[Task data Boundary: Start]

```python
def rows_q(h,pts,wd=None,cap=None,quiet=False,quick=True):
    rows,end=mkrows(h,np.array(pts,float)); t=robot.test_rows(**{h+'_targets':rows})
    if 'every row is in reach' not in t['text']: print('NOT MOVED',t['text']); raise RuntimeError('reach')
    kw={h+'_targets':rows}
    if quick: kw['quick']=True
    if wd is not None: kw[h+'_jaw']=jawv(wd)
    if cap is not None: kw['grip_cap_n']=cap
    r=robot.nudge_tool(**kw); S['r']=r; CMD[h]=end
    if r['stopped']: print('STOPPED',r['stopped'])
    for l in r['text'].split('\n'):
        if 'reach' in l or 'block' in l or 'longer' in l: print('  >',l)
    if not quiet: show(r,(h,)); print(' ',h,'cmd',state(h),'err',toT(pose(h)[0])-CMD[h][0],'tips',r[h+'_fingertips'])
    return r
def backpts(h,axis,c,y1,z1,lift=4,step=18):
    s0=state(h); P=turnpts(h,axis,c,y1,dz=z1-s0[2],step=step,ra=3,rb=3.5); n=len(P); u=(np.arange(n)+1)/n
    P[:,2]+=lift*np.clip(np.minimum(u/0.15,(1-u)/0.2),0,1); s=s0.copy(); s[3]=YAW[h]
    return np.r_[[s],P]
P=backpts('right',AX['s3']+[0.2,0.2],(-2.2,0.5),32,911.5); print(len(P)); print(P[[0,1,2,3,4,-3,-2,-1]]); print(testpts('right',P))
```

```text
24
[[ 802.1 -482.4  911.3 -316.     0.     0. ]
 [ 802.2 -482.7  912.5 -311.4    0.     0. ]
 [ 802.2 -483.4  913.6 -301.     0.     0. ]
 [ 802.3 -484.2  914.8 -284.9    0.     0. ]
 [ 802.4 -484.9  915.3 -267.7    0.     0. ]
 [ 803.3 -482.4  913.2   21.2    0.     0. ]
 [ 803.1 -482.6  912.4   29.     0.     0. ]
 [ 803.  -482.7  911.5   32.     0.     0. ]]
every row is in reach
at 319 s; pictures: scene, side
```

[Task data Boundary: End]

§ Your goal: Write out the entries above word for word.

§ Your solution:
```python
def rows_q(h,pts,wd=None,cap=None,quiet=False,quick=True):
    rows,end=mkrows(h,np.array(pts,float)); t=robot.test_rows(**{h+'_targets':rows})
    if 'every row is in reach' not in t['text']: print('NOT MOVED',t['text']); raise RuntimeError('reach')
    kw={h+'_targets':rows}
    if quick: kw['quick']=True
    if wd is not None: kw[h+'_jaw']=jawv(wd)
    if cap is not None: kw['grip_cap_n']=cap
    r=robot.nudge_tool(**kw); S['r']=r; CMD[h]=end
    if r['stopped']: print('STOPPED',r['stopped'])
    for l in r['text'].split('\n'):
        if 'reach' in l or 'block' in l or 'longer' in l: print('  >',l)
    if not quiet: show(r,(h,)); print(' ',h,'cmd',state(h),'err',toT(pose(h)[0])-CMD[h][0],'tips',r[h+'_fingertips'])
    return r
def backpts(h,axis,c,y1,z1,lift=4,step=18):
    s0=state(h); P=turnpts(h,axis,c,y1,dz=z1-s0[2],step=step,ra=3,rb=3.5); n=len(P); u=(np.arange(n)+1)/n
    P[:,2]+=lift*np.clip(np.minimum(u/0.15,(1-u)/0.2),0,1); s=s0.copy(); s[3]=YAW[h]
    return np.r_[[s],P]
P=backpts('right',AX['s3']+[0.2,0.2],(-2.2,0.5),32,911.5); print(len(P)); print(P[[0,1,2,3,4,-3,-2,-1]]); print(testpts('right',P))
```

```text
24
[[ 802.1 -482.4  911.3 -316.     0.     0. ]
 [ 802.2 -482.7  912.5 -311.4    0.     0. ]
 [ 802.2 -483.4  913.6 -301.     0.     0. ]
 [ 802.3 -484.2  914.8 -284.9    0.     0. ]
 [ 802.4 -484.9  915.3 -267.7    0.     0. ]
 [ 803.3 -482.4  913.2   21.2    0.     0. ]
 [ 803.1 -482.6  912.4   29.     0.     0. ]
 [ 803.  -482.7  911.5   32.     0.     0. ]]
every row is in reach
at 319 s; pictures: scene, side
```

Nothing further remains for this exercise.